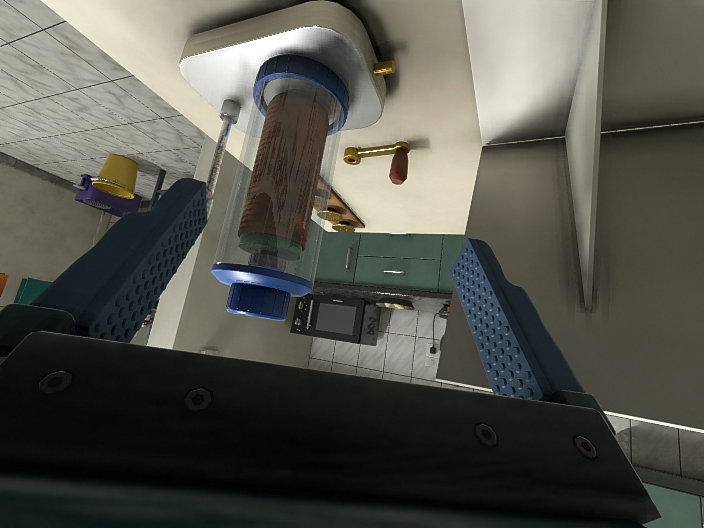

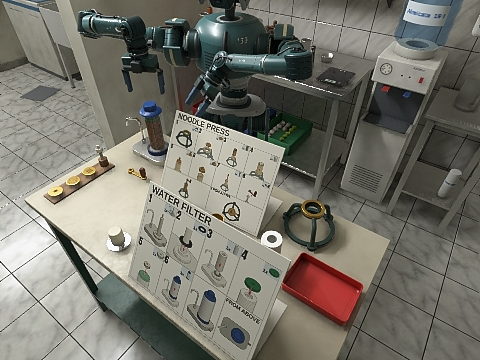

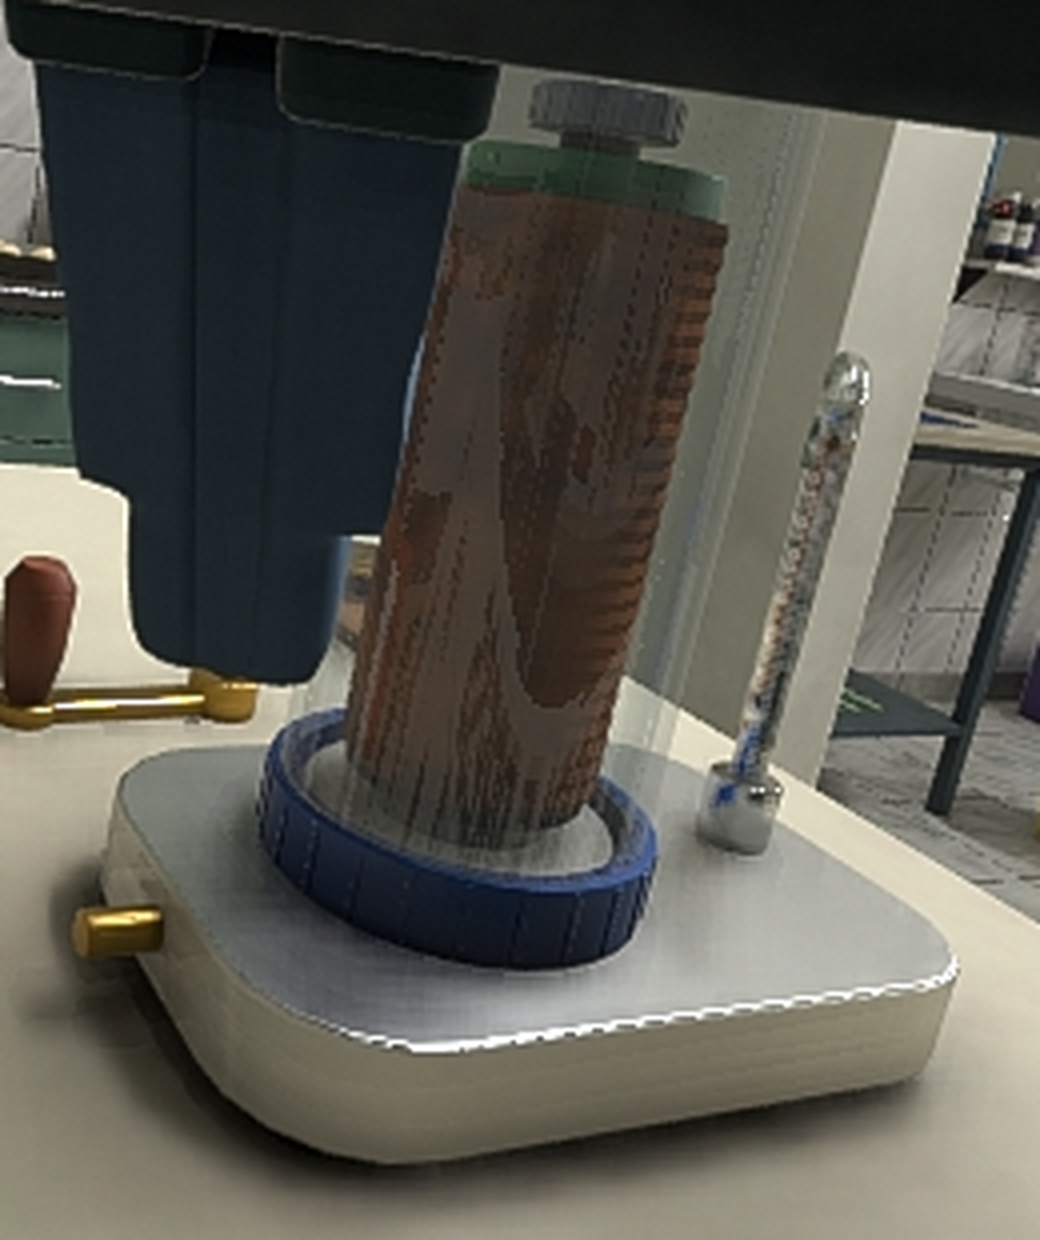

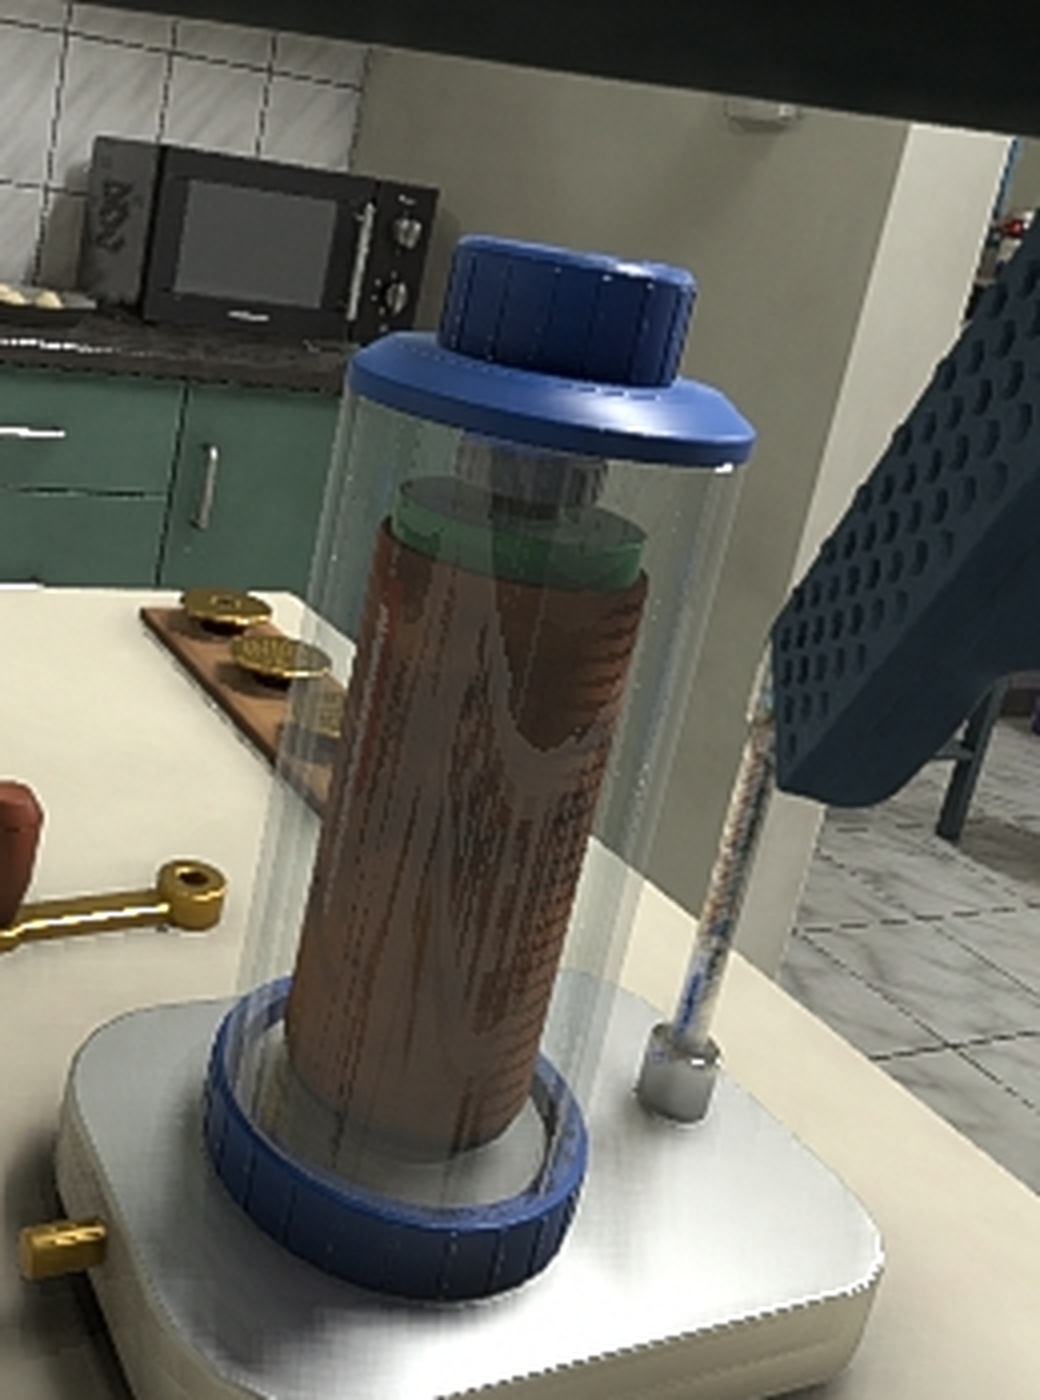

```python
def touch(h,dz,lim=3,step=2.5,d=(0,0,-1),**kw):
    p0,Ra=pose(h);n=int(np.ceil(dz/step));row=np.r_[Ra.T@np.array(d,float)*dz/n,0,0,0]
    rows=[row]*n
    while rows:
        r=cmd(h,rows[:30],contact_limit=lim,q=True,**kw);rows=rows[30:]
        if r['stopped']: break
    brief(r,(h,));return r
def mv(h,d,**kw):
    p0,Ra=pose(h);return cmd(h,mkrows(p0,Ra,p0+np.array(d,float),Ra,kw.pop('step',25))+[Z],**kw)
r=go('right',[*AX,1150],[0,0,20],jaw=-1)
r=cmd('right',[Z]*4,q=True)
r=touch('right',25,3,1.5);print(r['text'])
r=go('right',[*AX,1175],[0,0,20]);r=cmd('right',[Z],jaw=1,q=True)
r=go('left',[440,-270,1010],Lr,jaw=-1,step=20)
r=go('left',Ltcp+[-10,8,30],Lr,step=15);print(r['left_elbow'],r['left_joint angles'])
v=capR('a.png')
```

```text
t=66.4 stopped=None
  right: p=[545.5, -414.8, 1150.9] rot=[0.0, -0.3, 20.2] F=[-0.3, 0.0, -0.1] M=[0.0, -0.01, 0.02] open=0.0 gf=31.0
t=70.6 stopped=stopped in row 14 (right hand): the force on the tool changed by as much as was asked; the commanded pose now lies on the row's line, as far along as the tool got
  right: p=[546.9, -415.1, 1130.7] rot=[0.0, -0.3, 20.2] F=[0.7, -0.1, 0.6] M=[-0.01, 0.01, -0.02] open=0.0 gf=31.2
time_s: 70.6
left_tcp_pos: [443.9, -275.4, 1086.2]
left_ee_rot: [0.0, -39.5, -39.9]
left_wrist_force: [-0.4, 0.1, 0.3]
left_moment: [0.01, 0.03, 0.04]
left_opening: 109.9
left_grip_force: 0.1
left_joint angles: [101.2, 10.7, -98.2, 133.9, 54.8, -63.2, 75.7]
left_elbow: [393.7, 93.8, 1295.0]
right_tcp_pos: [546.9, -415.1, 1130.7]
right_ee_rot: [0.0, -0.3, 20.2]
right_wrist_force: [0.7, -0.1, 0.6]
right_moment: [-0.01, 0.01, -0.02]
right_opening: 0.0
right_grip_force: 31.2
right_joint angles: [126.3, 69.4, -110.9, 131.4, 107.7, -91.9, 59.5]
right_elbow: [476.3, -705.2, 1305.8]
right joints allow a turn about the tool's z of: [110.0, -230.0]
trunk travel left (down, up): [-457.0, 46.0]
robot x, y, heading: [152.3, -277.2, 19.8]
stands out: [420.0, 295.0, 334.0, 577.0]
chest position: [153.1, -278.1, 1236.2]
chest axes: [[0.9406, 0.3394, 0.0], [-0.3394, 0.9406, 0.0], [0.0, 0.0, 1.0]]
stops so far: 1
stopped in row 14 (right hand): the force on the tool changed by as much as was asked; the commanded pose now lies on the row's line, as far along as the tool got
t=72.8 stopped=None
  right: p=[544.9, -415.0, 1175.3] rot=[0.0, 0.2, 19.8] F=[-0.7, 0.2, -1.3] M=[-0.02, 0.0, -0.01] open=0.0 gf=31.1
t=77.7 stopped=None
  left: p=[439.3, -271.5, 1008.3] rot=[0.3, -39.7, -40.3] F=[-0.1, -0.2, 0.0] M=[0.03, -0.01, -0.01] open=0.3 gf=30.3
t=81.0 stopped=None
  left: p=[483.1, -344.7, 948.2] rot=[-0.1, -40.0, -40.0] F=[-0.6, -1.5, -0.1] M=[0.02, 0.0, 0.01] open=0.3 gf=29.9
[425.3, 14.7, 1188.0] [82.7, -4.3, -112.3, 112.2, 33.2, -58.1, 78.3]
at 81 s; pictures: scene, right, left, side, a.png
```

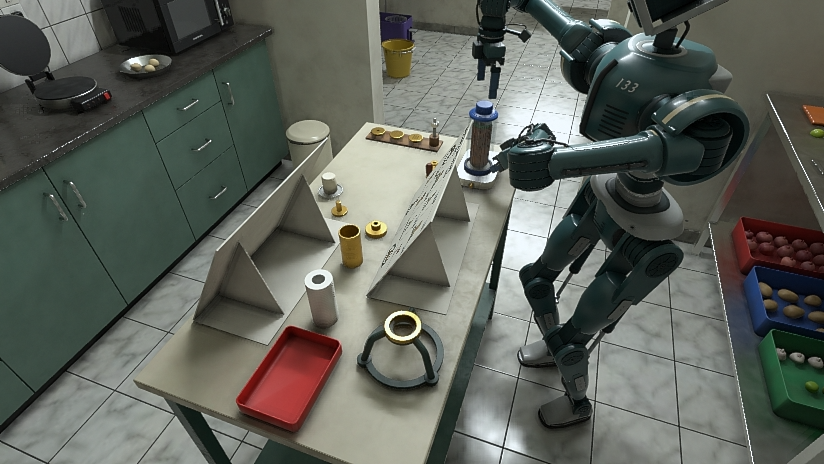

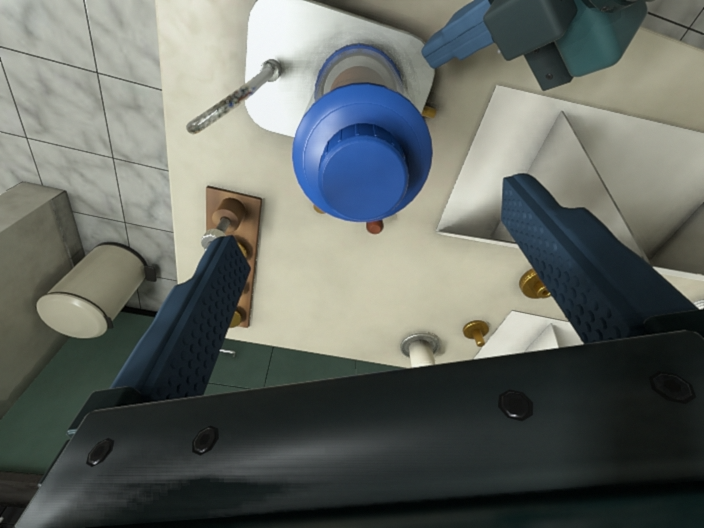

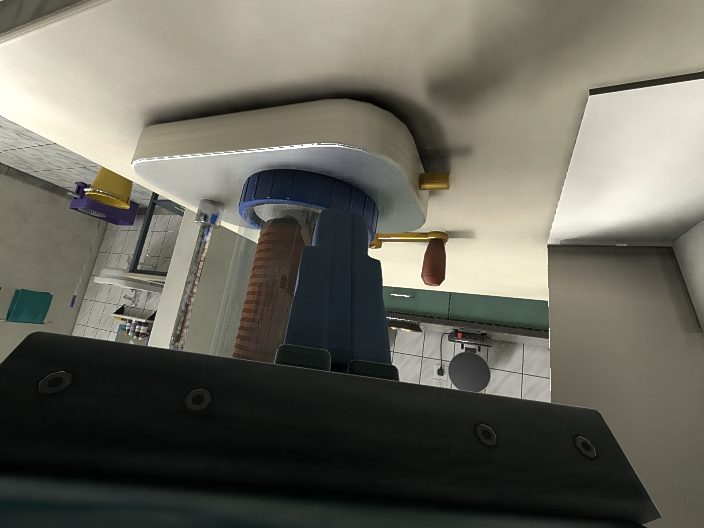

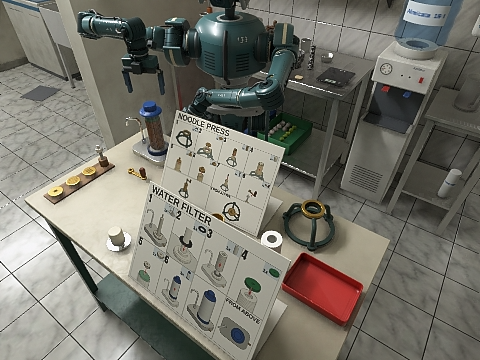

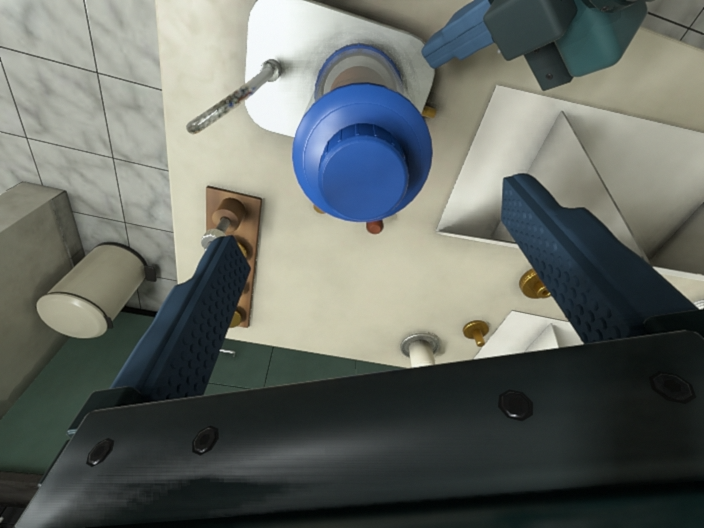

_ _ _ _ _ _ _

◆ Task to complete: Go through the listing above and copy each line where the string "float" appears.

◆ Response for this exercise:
    p0,Ra=pose(h);n=int(np.ceil(dz/step));row=np.r_[Ra.T@np.array(d,float)*dz/n,0,0,0]
    p0,Ra=pose(h);return cmd(h,mkrows(p0,Ra,p0+np.array(d,float),Ra,kw.pop('step',25))+[Z],**kw)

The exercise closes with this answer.